「ティファ!」
「ティファ、お帰りーー!!」

 良く朝早く帰宅したティファは、子供達の熱い歓迎に出迎えられた。

 その後ろには、クラウドが少し微笑みながらティファを見つめていた…。






瓦解の音が聴こえる…。9







 エニスは約束した通り、セブンスヘブンまでティファを送り届けた。
 事前にそれなりの事情を話していたのだろう。
 子供達とクラウドは特に何も突っ込んで問いただすことはなかった…。

 ティファを送ったその足で、エニスは名残惜しそうにしている子供達とティファを残し、WROへと戻って行った。
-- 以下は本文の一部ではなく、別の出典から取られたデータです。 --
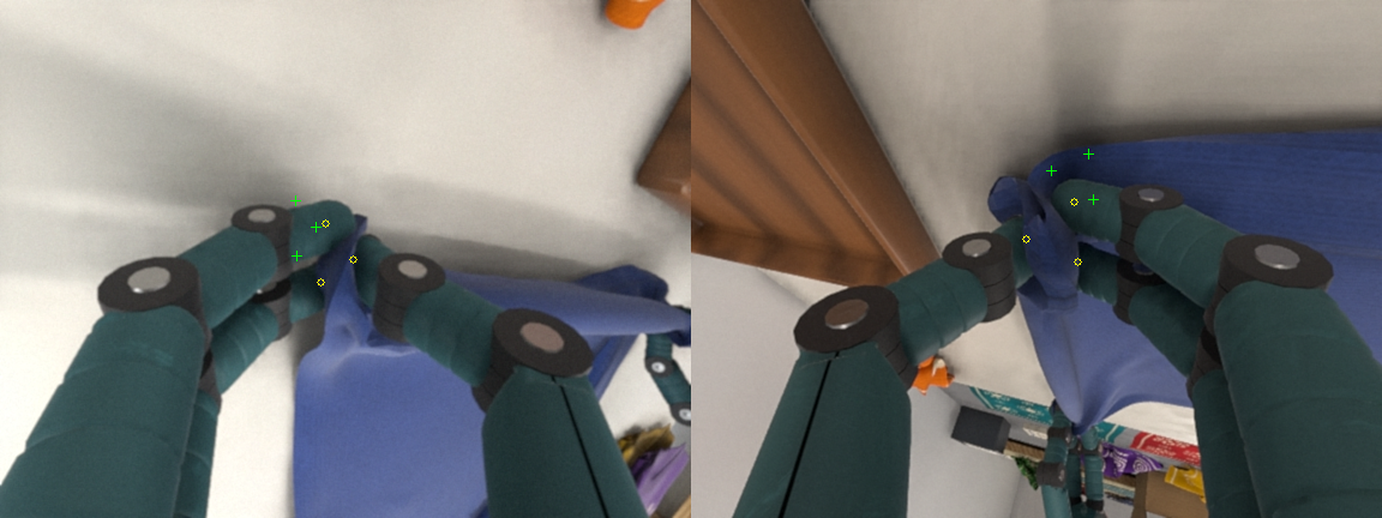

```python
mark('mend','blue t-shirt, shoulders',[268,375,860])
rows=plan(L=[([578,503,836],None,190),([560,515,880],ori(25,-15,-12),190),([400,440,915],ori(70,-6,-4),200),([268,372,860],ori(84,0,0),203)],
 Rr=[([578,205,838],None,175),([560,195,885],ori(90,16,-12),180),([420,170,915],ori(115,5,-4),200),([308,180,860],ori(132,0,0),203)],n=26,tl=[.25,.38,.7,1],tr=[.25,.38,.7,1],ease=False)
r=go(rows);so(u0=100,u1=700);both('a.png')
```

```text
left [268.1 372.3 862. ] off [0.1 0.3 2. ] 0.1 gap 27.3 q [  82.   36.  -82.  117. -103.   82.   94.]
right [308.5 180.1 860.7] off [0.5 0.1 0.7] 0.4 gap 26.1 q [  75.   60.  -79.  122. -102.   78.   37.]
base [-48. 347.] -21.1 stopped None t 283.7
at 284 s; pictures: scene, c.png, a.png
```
 ― 『まだまだ仕事があるんです。また食事に来ますね』 ―

 そう約束して…。

 ティファは一晩中心配かけてしまったことを子供達とクラウドに詫び、いつもよりも豪華な朝食を手早く作った。
 せめてものお詫びに…と。
 時折、クラウドを盗み見て罪悪感が顔を覗かせたが、それでも昨夜のエニスとのやり取りのお陰か、心が大きく揺れることはなかった。

『私はやっぱり…クラウドしか選べない…』

 満足感を伴うその確固たる想いに、ティファは心の傷がどんどん塞がっていくのを感じていた。
 やはり、エニスは凄い人だ…と思う。
 何が一番ティファにとって必要なことなのかを、間違いなく選択させてくれた凄い人。
 きっと、あんなに出来た人間はいないだろう…とすら思う。
 そして、それは決して大げさな評価ではないと思った。

 子供達の笑顔。
 クラウドの微笑み。
 完璧に整った『幸せ』に、ティファは昨夜、道端で死のうとした己を心底滑稽だと思わずにはいられなかった。
 こんなにも幸せなのに、一人で勝手に悲劇のヒロインを演じ、あろうことがのたれ死にしようとするとは。
 それによくよく冷静に考えたら、一晩雨に濡れて地べたに転がっていたくらいで死ねはしない…。
 ティファの基礎体力は普通の人よりもしっかりとあるのだから…。

『よく、あんな間抜けな私をエニスは笑わなかったわねぇ…』

 内心でそう呟く。
 恥ずかしさがこみ上げてきたが、結局、見つけてくれたのがクラウドではなくエニスで良かった、と思ってしまうのだから、本当に自分という人間はどうしようもない…と自嘲するしかない。
 もしも発見したのがクラウドなら、あのように冷静に自分と向き合うことは出来なかっただろう。
 クラウドもティファ同様、弱い人間だから…。


 楽しい食卓も終わり、子供達はティファを手伝って後片付けを買って出た。
 クラウドも配達の仕事を全てキャンセルし、明後日から活動を再開する、と言い切った。

 魔晄の瞳がいつもよりも真剣に光っている…。

 その瞳にティファはチクリ…、と胸が痛むと共に大きな幸せを感じた。

 チクリ、と痛んだのはエニスに惹かれてしまったという罪悪感。
 大きな幸せは、エニスによって『自分が間違った道を選ばなかった』という充足感と、クラウドを必要以上に傷つけずに済んだという安堵、そしてしみじみと自分は恵まれた環境にある、と再確認という、諸々の理由から感じたものだ。


「ティファ、少し横になった方が良い」

 一通り片づけが終わり、子供達が遊びに行った後、クラウドがそう声をかけた。

「ふふ、大丈夫よ」

 にっこり笑って振り返ったティファは、目の前にあるクラウドの表情に笑顔をスーッと消した…。
 真剣な瞳。
 何か他に言いたいことがあるのを物語っているような雰囲気。
 真っ直ぐ見つめてくる魔晄の瞳の中には…。

 大きな不安。

 ティファは胸がキュッ、と締め付けられるのを感じた。
 それは、クラウドへの愛しさと自身への嫌悪感が複雑に絡み合った感情からもたらされた。


「クラウド…」


 ゆっくりと歩み寄る。
 そっと手を伸ばす。
 微動だにせず、ただ黙って見つめるクラウドの胸板に手を添え、そのままゆっくりと身体を預けた。
 おずおずと、彼の腕が上がり、ティファをそっと抱きしめる。

 は〜…。

 思わず漏れた溜め息は、ティファの口から…。
 幸福だと思う。
 昨夜、エニスに抱きしめられた時とは違い、すっかり自分に染み込んだクラウドの感触と香りは、心を落ち着かせてくれる。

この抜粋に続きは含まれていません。